Philology in Hebrew Studies
Program Unit Type: Section
Accepting Papers? Yes
Call For Papers: For the 2019 Annual Meeting, we invite proposals for an open session, and will be especially interested this year in papers that consider the intersection between lexicography and material culture. This program unit seeks to address matters of intellectual history (how operative categories of language and its products were generated and shaped over time), and critically engage methods of the major aspects of philology, such as but not limited to poetics, translation theory, lexicography, and textual criticism. This program unit is especially interested in the examination of these methods and their underlying conceptual frameworks, with an eye towards determining how contemporary scholars might better understand ancient texts. In addition to considering submitted proposals, Philology in Hebrew Studies will sponsor three invited panels: FIRST SESSION: "Theorizing Lament," encouraging papers that move beyond form critical studies of lament, and towards both close readings of rhetorical structure of biblical laments using pragmatics, semantics, and other approaches that generate productive new readings.

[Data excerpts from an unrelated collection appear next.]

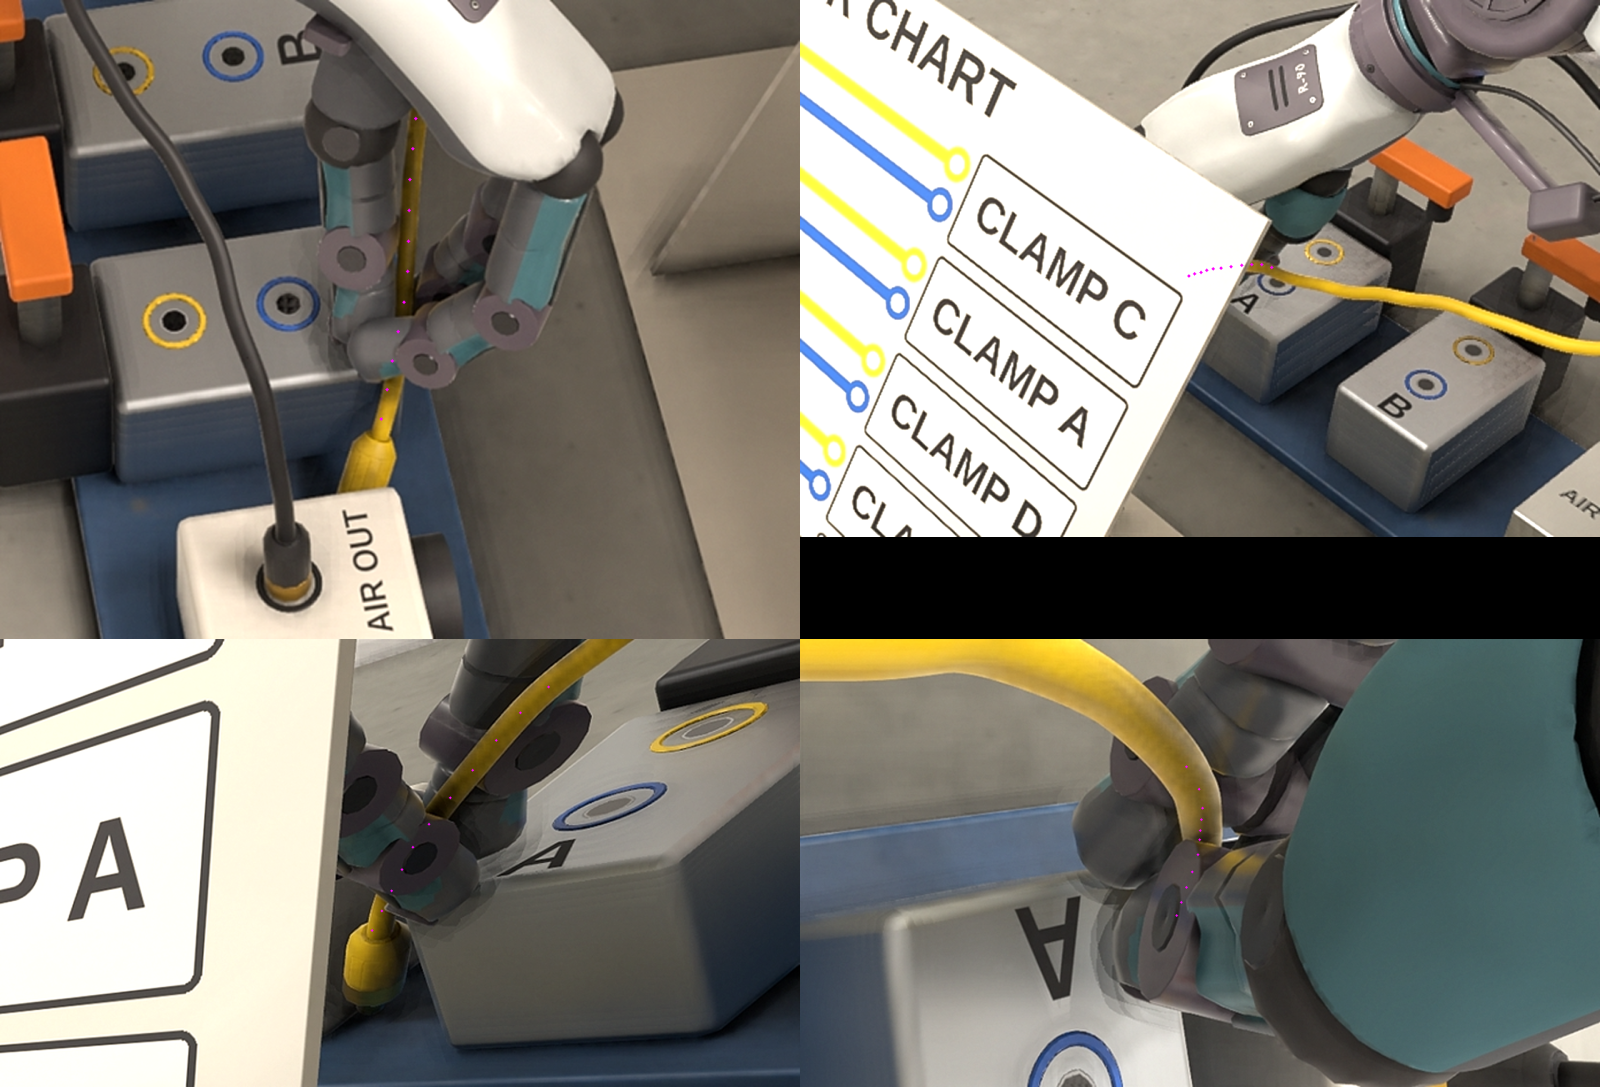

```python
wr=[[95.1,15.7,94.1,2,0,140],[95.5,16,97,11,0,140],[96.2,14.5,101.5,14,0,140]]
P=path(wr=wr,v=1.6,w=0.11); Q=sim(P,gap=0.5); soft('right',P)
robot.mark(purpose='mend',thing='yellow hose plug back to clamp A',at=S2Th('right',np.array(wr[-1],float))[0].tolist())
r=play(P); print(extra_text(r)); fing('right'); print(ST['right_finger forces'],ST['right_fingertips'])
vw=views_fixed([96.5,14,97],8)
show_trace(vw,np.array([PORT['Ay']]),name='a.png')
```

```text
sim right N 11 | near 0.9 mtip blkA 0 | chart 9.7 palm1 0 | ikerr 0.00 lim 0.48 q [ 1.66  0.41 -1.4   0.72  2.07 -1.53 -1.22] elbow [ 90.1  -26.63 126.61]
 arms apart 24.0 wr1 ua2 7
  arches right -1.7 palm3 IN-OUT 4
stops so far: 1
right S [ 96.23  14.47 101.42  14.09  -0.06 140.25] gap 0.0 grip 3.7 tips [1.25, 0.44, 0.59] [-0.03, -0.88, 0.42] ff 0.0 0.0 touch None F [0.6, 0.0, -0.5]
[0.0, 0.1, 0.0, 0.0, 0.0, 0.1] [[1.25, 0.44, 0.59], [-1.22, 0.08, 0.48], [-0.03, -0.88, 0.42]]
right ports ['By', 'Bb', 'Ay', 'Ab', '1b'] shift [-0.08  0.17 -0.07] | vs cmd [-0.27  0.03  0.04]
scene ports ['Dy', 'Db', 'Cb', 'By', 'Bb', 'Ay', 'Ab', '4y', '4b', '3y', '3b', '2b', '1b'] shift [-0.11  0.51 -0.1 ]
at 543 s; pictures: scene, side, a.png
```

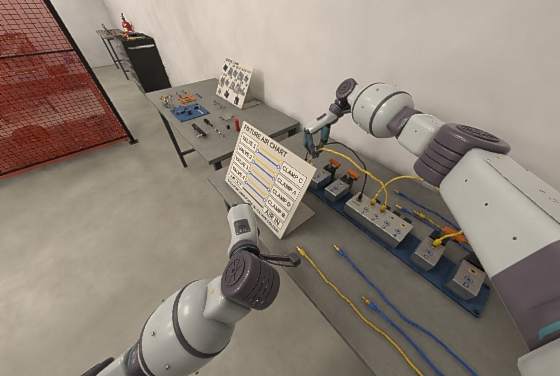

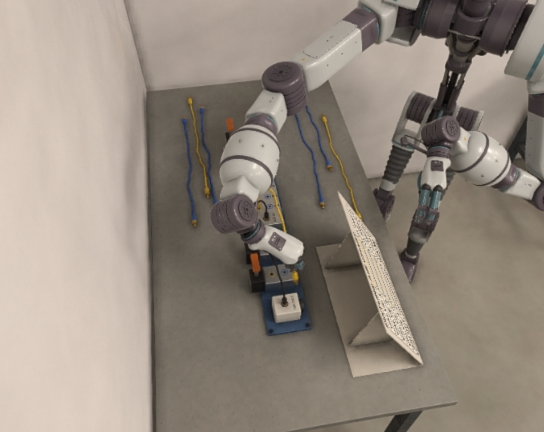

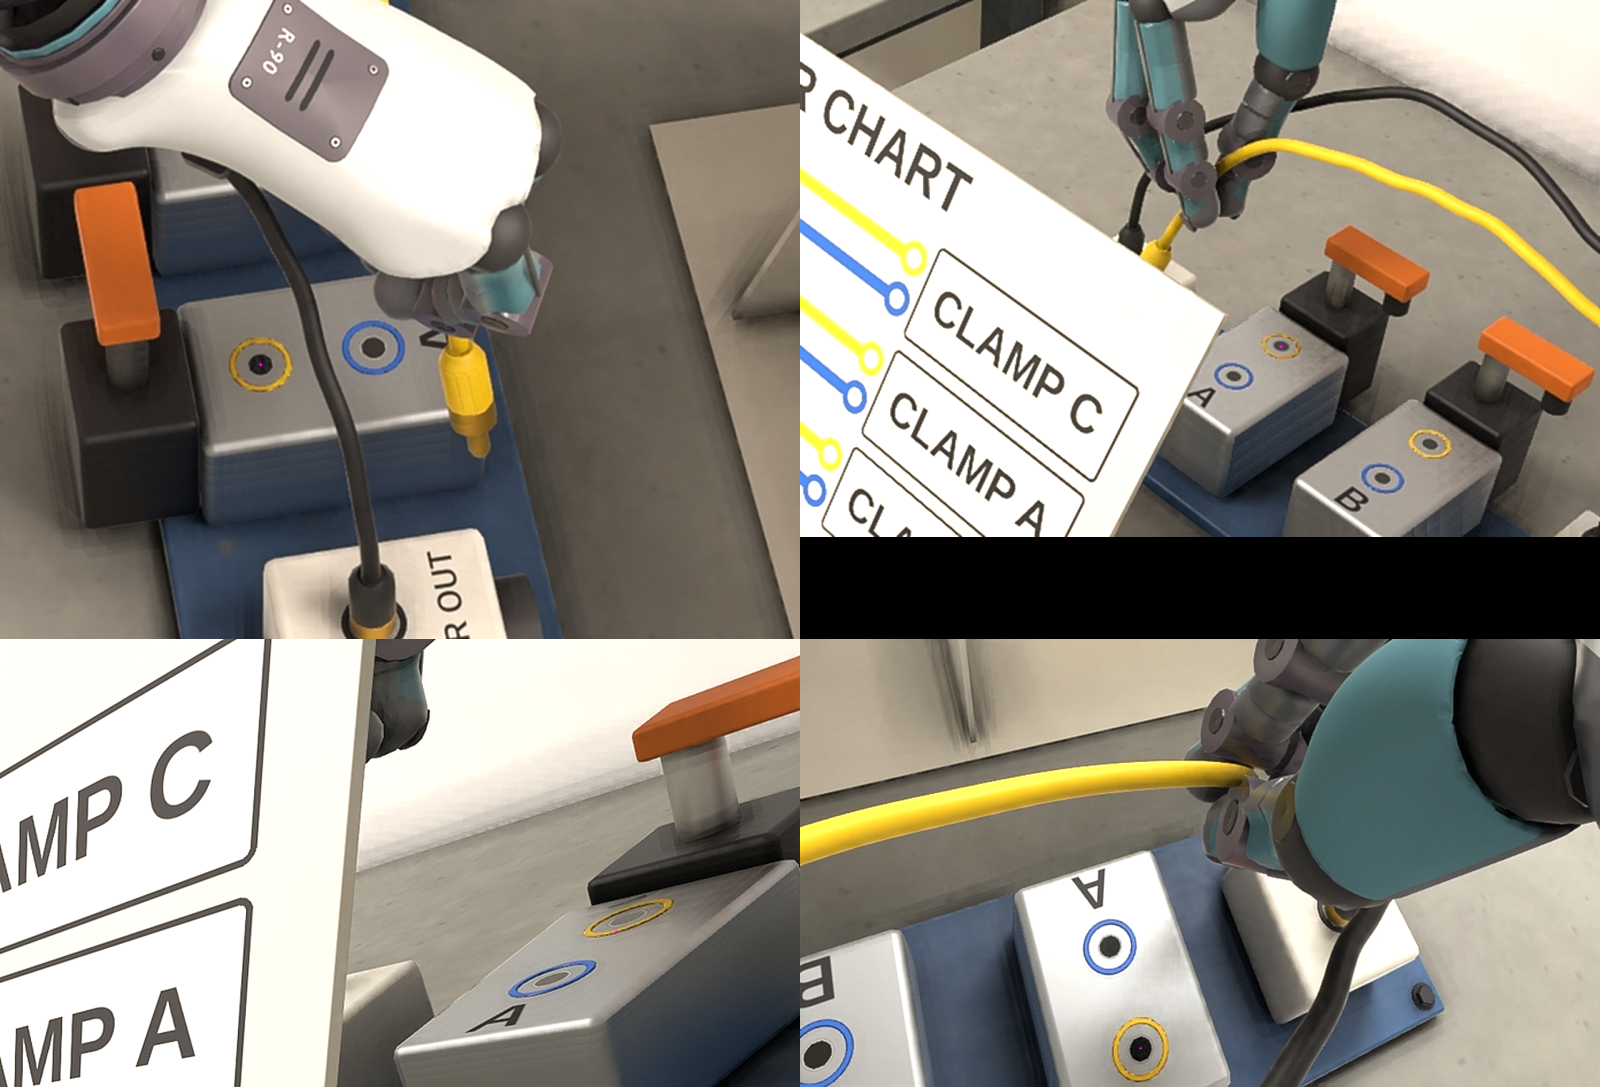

SECOND SESSION: "The Theory and Practice of Philology in Biblical Studies," co-sponsored by the Metacriticism program unit, encourages presentations that reflect critically upon gender, race, class, religious identity, and other subject positions embedded in the intellectual frameworks we bring to bear when we do philological work. THIRD SESSION: A review panel of Ronald Hendel and Jan Joosten, How Old Is the Hebrew Bible? A Linguistic, Textual, and Historical Study (Yale University Press, 2018). WE ENCOURAGE SUBMISSIONS FOR A FOURTH SESSION: "Biblical Lexicography and Material Culture," co-sponsored by Biblical Lexicography and Hebrew Bible, History, and Archaeology program units, including both invited and proposed papers that consider the role of material culture in the study of biblical language.